In these files we have removed the asymptomatic infectious phase from the home demographic, and then changed the super demographic to experience a highly infectious asymptomatic stage, followed by a very mild disease of decreasing infectiousness.

Next, we need to create the demographics.json file that should contain;

{
    "demographics" : ["home", "super"],
    "work_ratios"  : [ 0.9, 0.1 ],
    "play_ratios"  : [ 0.9, 0.1 ],
    "diseases"     : [ null, "lurgy_super" ]
}

This describes the two demographics, with 90% of individuals in the home demographic, and 10% in the super demographic. The new line here, disease_stages, specifies the file for the disease stages for each demographic, e.g. home will follow the default disease, while super will follow lurgy_super.

Note

null in a json file means “nothing”. In this case, “nothing” means that the home demographic should use the disease parameters from the global disease file set by the user.

Run metawards using the command;

metawards -d lurgy_home -D demographics.json --mixer mix_evenly -a ExtraSeedsLondon.dat

Note

Here we set the global disease file, via -d lurgy_home to lurgy_home. This will be used by the home demographic. In theory we could have specified lurgy_home directly in the demographics.json file, but this would mean we would have to specify it twice, once there and once globally. It is better to define things once only, as this leads to fewer bugs.

You should see that the disease spreads quickly via the super-spreaders, with all, or almost all becoming infected. You can see this in the demographics plot, produced via;

metawards-plot -i output/trajectory.csv.bz2

You should see something similar to this, which shows that the infection burns quickly through the super-spreader demographic, moving through that entire demographic in just a couple of months.

Demographic trajectory including the super-spreaders

Note

It is counter-intuitive that the super-spreaders are all infected quickly, and complete the outbreak long before the general population. This is due to the model setup. The super-spreaders all interact with each other within their demographic, and so, as their beta value is high, there is a high probability that they will infect each other quickly. Their limited population naturally means that it takes less time until all members of the this population are infected.

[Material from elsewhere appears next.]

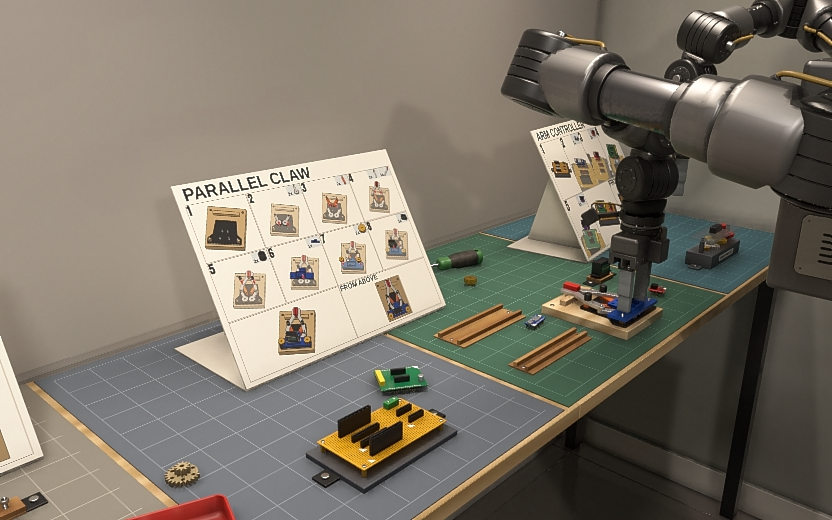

While not wholly realistic, this does make some practical sense, as real super-spreaders will go about their normal day during an outbreak as they do not noticeably become ill. As they will continue normally, it could make sense that they outbreak could burn through that population quickly, until the point where there are few remaining. Meanwhile, the larger, more general population experiences a slower outbreak.

One way to counter this effect would be to use an interaction matrix to slow down the rate of infection in the super-spreader demographic. This would reflect the reality that super-spreaders are more dispersed, and so less likely to interact with one another than with members of the general population. An interaction matrix of, e.g. (1, 1, 1, 0.5) may thus be appropriate, although data fitting would be needed to find the exact values.